April 30, 2002

Contact: Todd Cohen, University Relations, (785) 864-8858.N

Donald Baer, 'intellectual leader' of KU human development department, dies

LAWRENCE -- Donald M. Baer, the Roy A. Roberts distinguished professor of human development and family life and of psychology at the University of Kansas, died Monday, April 29, at his home in Lawrence. Baer, 70, joined the KU faculty in 1965 and had planned to retire in June.

Baer was the "intellectual leader" of the Department of Human Development and Family Life and an important contributor to the Bureau of Child Research, now the Schiefelbusch Life Span Institute, said Edward K. Morris, professor and chair of human development and family life. With the Life Span Institute, Baer was a senior scientist who contributed actively in writing funded grants for research in communication, early childhood education, retardation and chronic aberrant behavior.

"Don will be remembered in the department for his wit and intellectual brilliance, his advocacy of high standards of experimental proof, his incisive and logical analysis in conceptual issues, his deep and abiding concern for creating and disseminating effective behavioral interventions, and his generosity and goodwill toward his students and colleagues," said Morris.

Baer's research interests included the use of preschool classroom settings for the modification of problem behavior in young children; program design for the extensive modification of deviant behavior in children; environmental control of language development; motor and verbal imitation; behavioral analyses of retardation; stimulus control; and generalization of the effects of behavior modification.

About 100 human-development colleagues and former students from across the United States and as far away as Japan and Norway gathered in Lawrence on April 13 for a conference in Baer's honor. His former students organized the conference, which focused on Baer's pioneering influence in the developmental psychology and behavior analysis field. The creation of the Donald M. Baer faculty award also was announced at the conference.

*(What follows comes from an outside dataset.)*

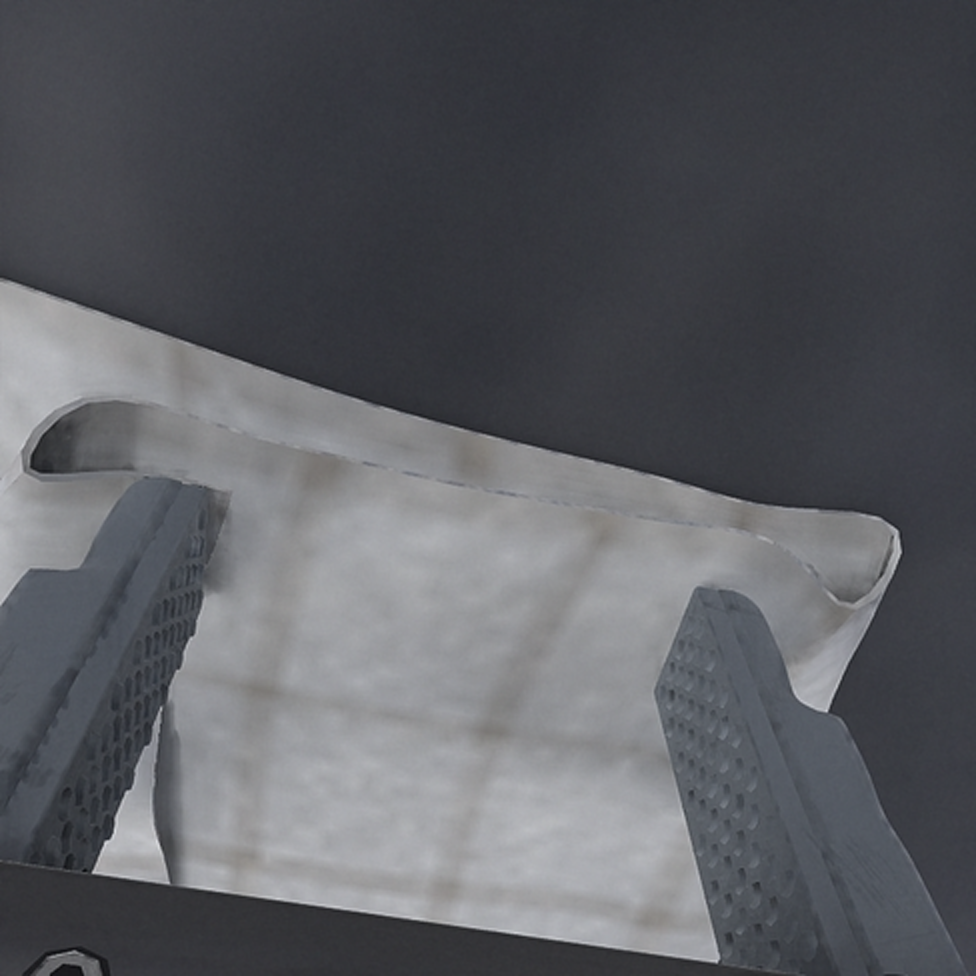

"Don was a wonderful mentor to generations of students. I am grateful that we were able to share our gratitude with him just two weeks before his untimely death," said Kathleen McCluskey-Fawcett, interim dean of the College of Liberal Arts and Sciences and one of 1,000 graduate students who took Baer's infamous experimental child study course.

Baer is survived by his wife, Elsie Pinkston, professor of social work at the University of Chicago, and by three daughters, Ruth Baer of Lexington, Ky., Miriam Baer of Durham, N.C., and Deborah Baer of Franklin, Wis. Funeral arrangements are pending.